Выбрать главу

Очевидно, жестким разделением полов в нашей культуре мы обязаны моногамии, моносексуальности и связанными с ними табу. Свершилось надругательство над природой. Типологической парой, которая с тех пор доминирует в нашей психике, стал сотворяющий младенца дуэт, муж и жена, основатели города. А теперь грядет великая революция — хвала Мари Стопс,[112] которая, благодаря открытию противозачаточных средств, освободила женщину от сексуальных пут и восстановила ее уважение к себе и свободу. Размыта граница между полами, мужчина становится женственным, а женщина — мужественной. В этом контексте мое трио любовников, возможно, прототип новых биологических отношений, которые предвещают появление другого общества, основанного на свободе женщины. Матриархат?

Интересно.

Но — сомневаюсь.

И что важно-то: они глубоко раздражают меня, заставляя думать об очень важных для писателя проблемах: в частности, как убедительно их изобразить, сделать их реальными и доступными для читательского восприятия. Ничего не получится. Победит романтический стереотип, потому что они есть то, что есть — юные и прекрасные. Мне необходимо их понять, чтобы избежать фальши — а они все время ускользают, ставят меня в тупик. Может, их как-то изменить, и тогда в целом картина станет более натуральной? Например, сделать из Пьера тучного низенького крестьянина с мокрыми губами и бегающими, как у пьянчужки, глазками. Сильвия пусть останется красавицей, но глухой, и чтобы высохшая нога. Что же до Брюса, деревенского врача — ему бы волчанку на лицо и шею, бордовые отметины… Да, так, пожалуй, неплохо. Увы, это скорее в духе Золя.

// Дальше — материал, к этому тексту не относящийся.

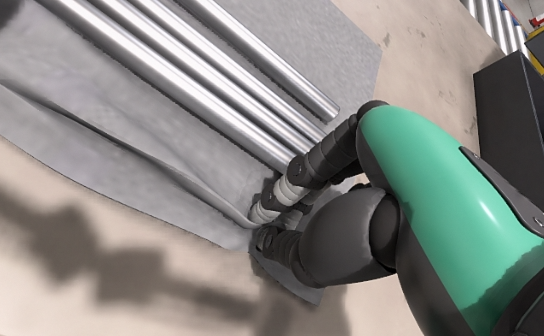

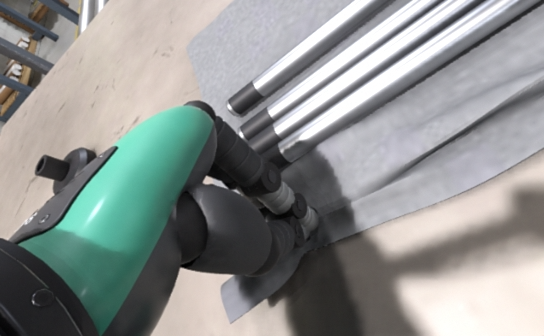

Вечером Сильвия и Пьер музицировали в четыре руки, а Брюс, не отрываясь смотрел в огонь, слегка опечаленный разговором за обедом, когда Пьер упомянул о надвигающемся кризисе, из-за которого возможно кардинальное изменение их жизни и даже разлука. А я… я втайне им завидовал — казалось, у них здесь, в Верфеле, есть все, чего можно желать. Моя троица владела философским камнем. Или я просто завидовал их юности?

Весь день бушевал ливень с ураганом, отчего заметно похолодало, и в зале зажгли камин. Именно здесь меня угораздило прочитать им «удивительное письмо из Александрии», как потом его называл Пьер. Оно пришло, разумеется, от моего друга Аккада, и в нем было много доводов в защиту гностической веры, вот только зачем ему понадобилось писать об этом мне? Ведь он знал, что я насмешник и скептик, и ни за что не ввяжусь в какую-то ересь, полюбившуюся кучке чумазых азиатов. Думаю, Пьера несколько шокировала моя многословная тирада, когда я откровенно изложил ему свои взгляды. Ему-то самому письмо доставило несказанную радость; похоже, мысли Аккада совпали с его собственными. Итак, в письме говорилось о сладостной жизни до Падения, то есть до Потопа: до того, как началось фатальное движение в сторону смерти, ставшее реальностью наших дней.